By K.S. Jayaraman, IANS
Bangalore : Former president A.P.J. Abdul Kalam used to dream of a developed India by 2020. But a comparison of the country’s growth path with Japan and South Korea shows it may remain just that – a dream.
Pradosh Nath, an analyst at the National Institute of Science, Technology and Development Studies in New Delhi has listed 13 reasons why it will be difficult for India to catch up with developed countries.
“Catch-up requires rapid generation of wealth in sectors that offer the scope of increasing returns to scale, which in turn is achieved through technological innovations,” says Nath.
“Emphasis on generation of wealth led both Japan and (South) Korea to the development of technological might within a span of a decade,” says Nath. “India missed this perspective because of overemphasis on distribution of wealth (in the erstwhile USSR pattern) that overshadowed the importance of generation of wealth.”
Nath’s study, published in Current Science, says Japan and South Korea climbed up the development ladder by following this accepted strategy: increase productivity, strengthen the competitiveness of the produce in the world market, and boost exports.
India, however, had followed a strong import substitution regime mainly aimed at protecting domestic industries, without matching commitment towards becoming internationally competitive. “Technology leadership in the chosen production activities had never been a policy option among Indian planners,” says Nath.
“Licensing and other monetary and fiscal instruments that worked wonders in Japan and Korea made Indian enterprises laggards.”
The best example of this, he says, is the Indian automobile industry that rolled out its first car in 1948 and Japan in 1952. Both began with borrowed technology but Japan swept the US market by 1971 and South Korea that began making cars in 1962 emerged as an important player in the world auto market by 1980.
Global market and technological competitiveness were never the driving factors of government intervention in India, Nath says. In-house research and development (R&D) was not aggressive enough. As far as government-funded industrial R&D is concerned, the laboratories were not groomed to match the gruelling work culture that characterised industrial research.
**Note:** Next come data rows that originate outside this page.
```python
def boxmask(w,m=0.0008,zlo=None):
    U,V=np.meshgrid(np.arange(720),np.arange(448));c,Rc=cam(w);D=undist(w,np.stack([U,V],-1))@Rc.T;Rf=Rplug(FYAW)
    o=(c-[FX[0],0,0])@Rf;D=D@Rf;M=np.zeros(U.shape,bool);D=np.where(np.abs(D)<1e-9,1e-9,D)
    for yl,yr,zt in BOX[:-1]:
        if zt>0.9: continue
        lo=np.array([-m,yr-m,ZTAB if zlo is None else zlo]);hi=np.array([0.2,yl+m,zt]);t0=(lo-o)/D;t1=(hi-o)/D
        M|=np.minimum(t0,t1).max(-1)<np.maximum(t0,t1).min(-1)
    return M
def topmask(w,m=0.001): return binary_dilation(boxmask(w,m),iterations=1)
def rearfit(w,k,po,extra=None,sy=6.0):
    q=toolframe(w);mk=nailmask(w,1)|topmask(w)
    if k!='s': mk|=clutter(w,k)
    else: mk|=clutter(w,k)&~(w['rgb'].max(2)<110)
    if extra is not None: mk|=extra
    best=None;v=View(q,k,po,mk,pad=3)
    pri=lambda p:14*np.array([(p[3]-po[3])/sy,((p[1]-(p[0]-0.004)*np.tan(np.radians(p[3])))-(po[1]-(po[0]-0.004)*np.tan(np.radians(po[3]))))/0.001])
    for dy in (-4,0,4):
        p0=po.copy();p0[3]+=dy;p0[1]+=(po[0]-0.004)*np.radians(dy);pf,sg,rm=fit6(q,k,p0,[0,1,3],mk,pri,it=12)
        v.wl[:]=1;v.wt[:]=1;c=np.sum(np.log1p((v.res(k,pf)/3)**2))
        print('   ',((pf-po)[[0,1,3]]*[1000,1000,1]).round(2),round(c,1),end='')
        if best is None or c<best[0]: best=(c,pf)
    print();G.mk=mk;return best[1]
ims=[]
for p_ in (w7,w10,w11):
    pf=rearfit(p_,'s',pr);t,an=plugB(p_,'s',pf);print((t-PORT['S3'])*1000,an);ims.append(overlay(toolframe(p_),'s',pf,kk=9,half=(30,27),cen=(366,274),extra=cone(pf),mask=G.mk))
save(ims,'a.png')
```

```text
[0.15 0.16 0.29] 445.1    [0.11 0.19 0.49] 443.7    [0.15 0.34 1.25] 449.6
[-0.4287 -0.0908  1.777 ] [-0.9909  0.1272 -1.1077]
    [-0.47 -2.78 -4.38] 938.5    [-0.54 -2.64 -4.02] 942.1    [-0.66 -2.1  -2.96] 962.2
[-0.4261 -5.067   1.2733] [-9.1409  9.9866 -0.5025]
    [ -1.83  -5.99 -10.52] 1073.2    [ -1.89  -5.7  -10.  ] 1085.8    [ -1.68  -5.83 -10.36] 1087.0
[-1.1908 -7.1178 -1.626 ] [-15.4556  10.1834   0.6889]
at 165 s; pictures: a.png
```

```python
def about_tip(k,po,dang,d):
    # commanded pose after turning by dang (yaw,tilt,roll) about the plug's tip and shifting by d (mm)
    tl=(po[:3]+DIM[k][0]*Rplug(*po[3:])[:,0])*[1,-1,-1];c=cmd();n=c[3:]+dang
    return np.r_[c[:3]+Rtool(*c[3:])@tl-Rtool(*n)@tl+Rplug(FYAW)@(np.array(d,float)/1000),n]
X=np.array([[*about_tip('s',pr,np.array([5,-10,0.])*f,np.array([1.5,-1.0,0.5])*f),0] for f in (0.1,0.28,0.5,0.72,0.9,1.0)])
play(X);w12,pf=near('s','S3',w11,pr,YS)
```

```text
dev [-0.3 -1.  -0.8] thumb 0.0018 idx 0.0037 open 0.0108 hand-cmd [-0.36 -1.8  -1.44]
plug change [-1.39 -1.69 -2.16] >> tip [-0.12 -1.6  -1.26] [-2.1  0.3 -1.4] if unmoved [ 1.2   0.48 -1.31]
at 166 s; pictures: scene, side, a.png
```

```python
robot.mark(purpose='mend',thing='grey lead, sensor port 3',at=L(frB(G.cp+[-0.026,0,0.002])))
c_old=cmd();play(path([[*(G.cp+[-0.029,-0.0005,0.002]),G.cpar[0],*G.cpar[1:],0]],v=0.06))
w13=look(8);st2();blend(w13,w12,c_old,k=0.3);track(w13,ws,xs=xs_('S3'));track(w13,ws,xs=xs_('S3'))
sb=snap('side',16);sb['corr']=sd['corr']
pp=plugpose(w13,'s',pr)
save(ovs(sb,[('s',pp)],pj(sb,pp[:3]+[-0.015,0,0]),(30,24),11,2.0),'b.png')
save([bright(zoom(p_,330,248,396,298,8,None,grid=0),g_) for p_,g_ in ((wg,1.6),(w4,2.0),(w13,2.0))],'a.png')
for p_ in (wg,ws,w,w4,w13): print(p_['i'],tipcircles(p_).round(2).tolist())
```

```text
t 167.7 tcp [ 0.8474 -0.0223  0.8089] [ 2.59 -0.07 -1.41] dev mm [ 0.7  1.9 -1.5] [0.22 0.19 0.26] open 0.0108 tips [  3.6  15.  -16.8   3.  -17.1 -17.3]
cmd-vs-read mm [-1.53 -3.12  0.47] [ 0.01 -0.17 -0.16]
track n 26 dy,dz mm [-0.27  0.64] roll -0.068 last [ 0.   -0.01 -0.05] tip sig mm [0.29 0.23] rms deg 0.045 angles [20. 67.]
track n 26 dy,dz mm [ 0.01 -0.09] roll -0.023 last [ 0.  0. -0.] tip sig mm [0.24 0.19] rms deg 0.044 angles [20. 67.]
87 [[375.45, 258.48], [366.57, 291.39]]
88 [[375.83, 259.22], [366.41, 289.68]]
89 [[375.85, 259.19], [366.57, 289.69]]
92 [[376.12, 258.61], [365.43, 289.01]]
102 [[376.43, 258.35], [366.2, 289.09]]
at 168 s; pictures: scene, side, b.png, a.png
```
The study points out that in early 15th century, a poor country like England could quickly change its fortune and catch up with the Italian economy by choosing the downstream production activities of manufacturing wool and woollen clothes, gradually replacing the age-old practice of export of raw wool and import of woollen products.
“Japan and later Korea followed the English wisdom only with more extensive and intensive drives, where the government played the most critical role through a series of policy initiatives,” the study says.
If government intervention alone is the core of catching up, India had that in place much before Japan and Korea. In fact, says Nath, India had a Planning Commission even before Japan and Korea visualized a planned economy.
In the case of India, however, the importance of the manufacturing sector was lost in the confusion between small-scale and large enterprises. The heavy industries under government ownership began with a bang with foreign technological collaborations.
“But in the absence of any action plan for determined technological catch-up, most of them became technologically obsolete. The same was the fate of many large-scale private sector enterprises that survived through repeated import of technologies.”
Instead of being the guide or complementary to private enterprise, the Indian government turned out to be a competitor of the private sector.
Apart from tax benefits and low interest loans for key industries, Japan was heavily investing in the development of infrastructure and revamping its education system, Nath points out.
“All these were in addition to purpose-specific R&D institutes set up by the government to address technological issues in the targeted industries.”
For South Korea, this was the period of heavy investment in infrastructure development. Says Nath: “In Korea, the government held the wheel and supplied the fuel, while private firms functioned as engines.
“The result was restructured economies of Japan and Korea with quick economic growth that caught up with the developed world and also caught the fancy of the rest of the world.”
By 1975, the export of machinery and transport equipment from Japan rose from a paltry 8.8 to 49 percent. India’s share of technology export in total export is 16.6 percent (against 80.8 percent for Japan).
“If the experience of Japan and Korea is to be emulated, India has to revamp its infrastructure, and human resource development initiatives,” the study cautions. “The latter would require a rejuvenated education and health system.”